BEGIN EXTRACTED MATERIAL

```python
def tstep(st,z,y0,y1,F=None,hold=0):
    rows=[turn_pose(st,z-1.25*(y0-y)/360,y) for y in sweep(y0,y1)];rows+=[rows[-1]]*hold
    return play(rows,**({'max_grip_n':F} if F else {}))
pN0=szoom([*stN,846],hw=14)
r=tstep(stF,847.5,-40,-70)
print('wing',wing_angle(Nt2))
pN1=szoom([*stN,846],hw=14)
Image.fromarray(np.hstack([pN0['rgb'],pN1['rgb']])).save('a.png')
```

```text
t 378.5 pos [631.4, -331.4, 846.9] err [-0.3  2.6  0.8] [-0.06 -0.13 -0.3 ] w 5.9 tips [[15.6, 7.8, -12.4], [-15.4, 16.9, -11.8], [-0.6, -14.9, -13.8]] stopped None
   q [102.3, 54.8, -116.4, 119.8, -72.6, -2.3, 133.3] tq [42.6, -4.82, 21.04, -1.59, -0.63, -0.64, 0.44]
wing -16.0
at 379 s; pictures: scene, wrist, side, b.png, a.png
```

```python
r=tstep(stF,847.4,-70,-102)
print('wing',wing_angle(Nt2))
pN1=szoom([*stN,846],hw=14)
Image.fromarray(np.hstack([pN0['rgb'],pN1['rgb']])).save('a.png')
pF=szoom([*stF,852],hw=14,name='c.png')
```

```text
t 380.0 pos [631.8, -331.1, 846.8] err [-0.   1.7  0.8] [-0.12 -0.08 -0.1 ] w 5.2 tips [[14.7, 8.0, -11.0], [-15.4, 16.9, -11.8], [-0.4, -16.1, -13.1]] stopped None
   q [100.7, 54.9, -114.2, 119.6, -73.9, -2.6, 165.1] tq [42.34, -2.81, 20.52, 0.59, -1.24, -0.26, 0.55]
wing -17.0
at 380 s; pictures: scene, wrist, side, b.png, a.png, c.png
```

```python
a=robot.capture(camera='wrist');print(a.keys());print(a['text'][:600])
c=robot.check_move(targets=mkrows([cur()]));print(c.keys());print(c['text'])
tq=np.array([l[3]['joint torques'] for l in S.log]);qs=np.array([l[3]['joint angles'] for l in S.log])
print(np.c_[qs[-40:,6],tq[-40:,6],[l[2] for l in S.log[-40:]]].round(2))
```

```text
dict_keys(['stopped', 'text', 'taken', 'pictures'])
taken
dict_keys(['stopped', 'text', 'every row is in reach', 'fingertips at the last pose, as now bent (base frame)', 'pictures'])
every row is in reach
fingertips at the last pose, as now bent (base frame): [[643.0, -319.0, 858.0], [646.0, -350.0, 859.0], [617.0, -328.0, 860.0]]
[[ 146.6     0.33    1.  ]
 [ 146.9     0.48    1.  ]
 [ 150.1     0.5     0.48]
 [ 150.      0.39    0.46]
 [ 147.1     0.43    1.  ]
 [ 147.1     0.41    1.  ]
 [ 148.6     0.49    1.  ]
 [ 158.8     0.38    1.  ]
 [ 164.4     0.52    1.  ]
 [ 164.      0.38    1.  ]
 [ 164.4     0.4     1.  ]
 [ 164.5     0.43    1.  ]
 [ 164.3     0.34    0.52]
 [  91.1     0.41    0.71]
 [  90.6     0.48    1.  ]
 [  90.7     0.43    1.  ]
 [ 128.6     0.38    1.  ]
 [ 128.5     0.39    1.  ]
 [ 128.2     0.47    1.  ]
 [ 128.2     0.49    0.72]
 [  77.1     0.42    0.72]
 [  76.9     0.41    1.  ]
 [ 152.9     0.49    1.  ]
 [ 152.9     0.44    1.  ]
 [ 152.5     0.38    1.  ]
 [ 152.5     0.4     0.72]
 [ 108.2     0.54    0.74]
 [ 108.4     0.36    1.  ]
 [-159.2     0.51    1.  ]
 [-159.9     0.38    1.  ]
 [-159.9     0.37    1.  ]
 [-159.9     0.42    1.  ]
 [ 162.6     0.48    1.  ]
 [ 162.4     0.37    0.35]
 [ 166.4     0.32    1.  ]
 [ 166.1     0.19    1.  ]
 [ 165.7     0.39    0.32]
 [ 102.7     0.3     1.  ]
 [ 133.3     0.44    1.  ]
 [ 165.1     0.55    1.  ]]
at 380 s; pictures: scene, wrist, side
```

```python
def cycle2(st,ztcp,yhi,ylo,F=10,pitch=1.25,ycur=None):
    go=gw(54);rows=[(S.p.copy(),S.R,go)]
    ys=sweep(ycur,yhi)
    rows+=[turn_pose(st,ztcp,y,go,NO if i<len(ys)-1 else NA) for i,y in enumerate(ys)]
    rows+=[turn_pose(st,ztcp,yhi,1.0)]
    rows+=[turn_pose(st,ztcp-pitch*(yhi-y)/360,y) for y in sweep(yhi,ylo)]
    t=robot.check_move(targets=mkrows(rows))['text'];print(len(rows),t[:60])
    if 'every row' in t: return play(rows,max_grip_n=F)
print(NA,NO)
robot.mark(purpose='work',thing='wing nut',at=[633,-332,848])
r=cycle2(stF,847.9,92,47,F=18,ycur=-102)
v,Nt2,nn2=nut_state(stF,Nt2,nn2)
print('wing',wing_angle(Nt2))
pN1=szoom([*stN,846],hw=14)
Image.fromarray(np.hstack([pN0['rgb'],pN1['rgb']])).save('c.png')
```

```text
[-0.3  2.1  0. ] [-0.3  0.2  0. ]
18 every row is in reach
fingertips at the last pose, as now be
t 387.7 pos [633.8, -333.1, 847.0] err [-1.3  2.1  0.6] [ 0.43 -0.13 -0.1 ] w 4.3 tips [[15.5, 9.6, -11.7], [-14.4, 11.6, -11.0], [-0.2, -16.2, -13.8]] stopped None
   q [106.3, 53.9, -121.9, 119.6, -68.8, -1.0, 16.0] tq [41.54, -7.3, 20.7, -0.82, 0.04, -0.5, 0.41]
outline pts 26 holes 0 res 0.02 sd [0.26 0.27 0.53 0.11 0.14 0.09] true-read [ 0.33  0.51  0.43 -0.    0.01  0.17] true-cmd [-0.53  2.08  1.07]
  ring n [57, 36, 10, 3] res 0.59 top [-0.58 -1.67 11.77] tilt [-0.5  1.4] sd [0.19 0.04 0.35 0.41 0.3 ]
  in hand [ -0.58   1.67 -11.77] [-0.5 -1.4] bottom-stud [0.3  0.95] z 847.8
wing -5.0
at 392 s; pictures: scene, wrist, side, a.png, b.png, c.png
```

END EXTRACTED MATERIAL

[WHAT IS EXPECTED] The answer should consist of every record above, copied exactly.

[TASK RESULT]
```python
def tstep(st,z,y0,y1,F=None,hold=0):
    rows=[turn_pose(st,z-1.25*(y0-y)/360,y) for y in sweep(y0,y1)];rows+=[rows[-1]]*hold
    return play(rows,**({'max_grip_n':F} if F else {}))
pN0=szoom([*stN,846],hw=14)
r=tstep(stF,847.5,-40,-70)
print('wing',wing_angle(Nt2))
pN1=szoom([*stN,846],hw=14)
Image.fromarray(np.hstack([pN0['rgb'],pN1['rgb']])).save('a.png')
```

```text
t 378.5 pos [631.4, -331.4, 846.9] err [-0.3  2.6  0.8] [-0.06 -0.13 -0.3 ] w 5.9 tips [[15.6, 7.8, -12.4], [-15.4, 16.9, -11.8], [-0.6, -14.9, -13.8]] stopped None
   q [102.3, 54.8, -116.4, 119.8, -72.6, -2.3, 133.3] tq [42.6, -4.82, 21.04, -1.59, -0.63, -0.64, 0.44]
wing -16.0
at 379 s; pictures: scene, wrist, side, b.png, a.png
```

```python
r=tstep(stF,847.4,-70,-102)
print('wing',wing_angle(Nt2))
pN1=szoom([*stN,846],hw=14)
Image.fromarray(np.hstack([pN0['rgb'],pN1['rgb']])).save('a.png')
pF=szoom([*stF,852],hw=14,name='c.png')
```

```text
t 380.0 pos [631.8, -331.1, 846.8] err [-0.   1.7  0.8] [-0.12 -0.08 -0.1 ] w 5.2 tips [[14.7, 8.0, -11.0], [-15.4, 16.9, -11.8], [-0.4, -16.1, -13.1]] stopped None
   q [100.7, 54.9, -114.2, 119.6, -73.9, -2.6, 165.1] tq [42.34, -2.81, 20.52, 0.59, -1.24, -0.26, 0.55]
wing -17.0
at 380 s; pictures: scene, wrist, side, b.png, a.png, c.png
```

```python
a=robot.capture(camera='wrist');print(a.keys());print(a['text'][:600])
c=robot.check_move(targets=mkrows([cur()]));print(c.keys());print(c['text'])
tq=np.array([l[3]['joint torques'] for l in S.log]);qs=np.array([l[3]['joint angles'] for l in S.log])
print(np.c_[qs[-40:,6],tq[-40:,6],[l[2] for l in S.log[-40:]]].round(2))
```

```text
dict_keys(['stopped', 'text', 'taken', 'pictures'])
taken
dict_keys(['stopped', 'text', 'every row is in reach', 'fingertips at the last pose, as now bent (base frame)', 'pictures'])
every row is in reach
fingertips at the last pose, as now bent (base frame): [[643.0, -319.0, 858.0], [646.0, -350.0, 859.0], [617.0, -328.0, 860.0]]
[[ 146.6     0.33    1.  ]
 [ 146.9     0.48    1.  ]
 [ 150.1     0.5     0.48]
 [ 150.      0.39    0.46]
 [ 147.1     0.43    1.  ]
 [ 147.1     0.41    1.  ]
 [ 148.6     0.49    1.  ]
 [ 158.8     0.38    1.  ]
 [ 164.4     0.52    1.  ]
 [ 164.      0.38    1.  ]
 [ 164.4     0.4     1.  ]
 [ 164.5     0.43    1.  ]
 [ 164.3     0.34    0.52]
 [  91.1     0.41    0.71]
 [  90.6     0.48    1.  ]
 [  90.7     0.43    1.  ]
 [ 128.6     0.38    1.  ]
 [ 128.5     0.39    1.  ]
 [ 128.2     0.47    1.  ]
 [ 128.2     0.49    0.72]
 [  77.1     0.42    0.72]
 [  76.9     0.41    1.  ]
 [ 152.9     0.49    1.  ]
 [ 152.9     0.44    1.  ]
 [ 152.5     0.38    1.  ]
 [ 152.5     0.4     0.72]
 [ 108.2     0.54    0.74]
 [ 108.4     0.36    1.  ]
 [-159.2     0.51    1.  ]
 [-159.9     0.38    1.  ]
 [-159.9     0.37    1.  ]
 [-159.9     0.42    1.  ]
 [ 162.6     0.48    1.  ]
 [ 162.4     0.37    0.35]
 [ 166.4     0.32    1.  ]
 [ 166.1     0.19    1.  ]
 [ 165.7     0.39    0.32]
 [ 102.7     0.3     1.  ]
 [ 133.3     0.44    1.  ]
 [ 165.1     0.55    1.  ]]
at 380 s; pictures: scene, wrist, side
```

```python
def cycle2(st,ztcp,yhi,ylo,F=10,pitch=1.25,ycur=None):
    go=gw(54);rows=[(S.p.copy(),S.R,go)]
    ys=sweep(ycur,yhi)
    rows+=[turn_pose(st,ztcp,y,go,NO if i<len(ys)-1 else NA) for i,y in enumerate(ys)]
    rows+=[turn_pose(st,ztcp,yhi,1.0)]
    rows+=[turn_pose(st,ztcp-pitch*(yhi-y)/360,y) for y in sweep(yhi,ylo)]
    t=robot.check_move(targets=mkrows(rows))['text'];print(len(rows),t[:60])
    if 'every row' in t: return play(rows,max_grip_n=F)
print(NA,NO)
robot.mark(purpose='work',thing='wing nut',at=[633,-332,848])
r=cycle2(stF,847.9,92,47,F=18,ycur=-102)
v,Nt2,nn2=nut_state(stF,Nt2,nn2)
print('wing',wing_angle(Nt2))
pN1=szoom([*stN,846],hw=14)
Image.fromarray(np.hstack([pN0['rgb'],pN1['rgb']])).save('c.png')
```

```text
[-0.3  2.1  0. ] [-0.3  0.2  0. ]
18 every row is in reach
fingertips at the last pose, as now be
t 387.7 pos [633.8, -333.1, 847.0] err [-1.3  2.1  0.6] [ 0.43 -0.13 -0.1 ] w 4.3 tips [[15.5, 9.6, -11.7], [-14.4, 11.6, -11.0], [-0.2, -16.2, -13.8]] stopped None
   q [106.3, 53.9, -121.9, 119.6, -68.8, -1.0, 16.0] tq [41.54, -7.3, 20.7, -0.82, 0.04, -0.5, 0.41]
outline pts 26 holes 0 res 0.02 sd [0.26 0.27 0.53 0.11 0.14 0.09] true-read [ 0.33  0.51  0.43 -0.    0.01  0.17] true-cmd [-0.53  2.08  1.07]
  ring n [57, 36, 10, 3] res 0.59 top [-0.58 -1.67 11.77] tilt [-0.5  1.4] sd [0.19 0.04 0.35 0.41 0.3 ]
  in hand [ -0.58   1.67 -11.77] [-0.5 -1.4] bottom-stud [0.3  0.95] z 847.8
wing -5.0
at 392 s; pictures: scene, wrist, side, a.png, b.png, c.png
```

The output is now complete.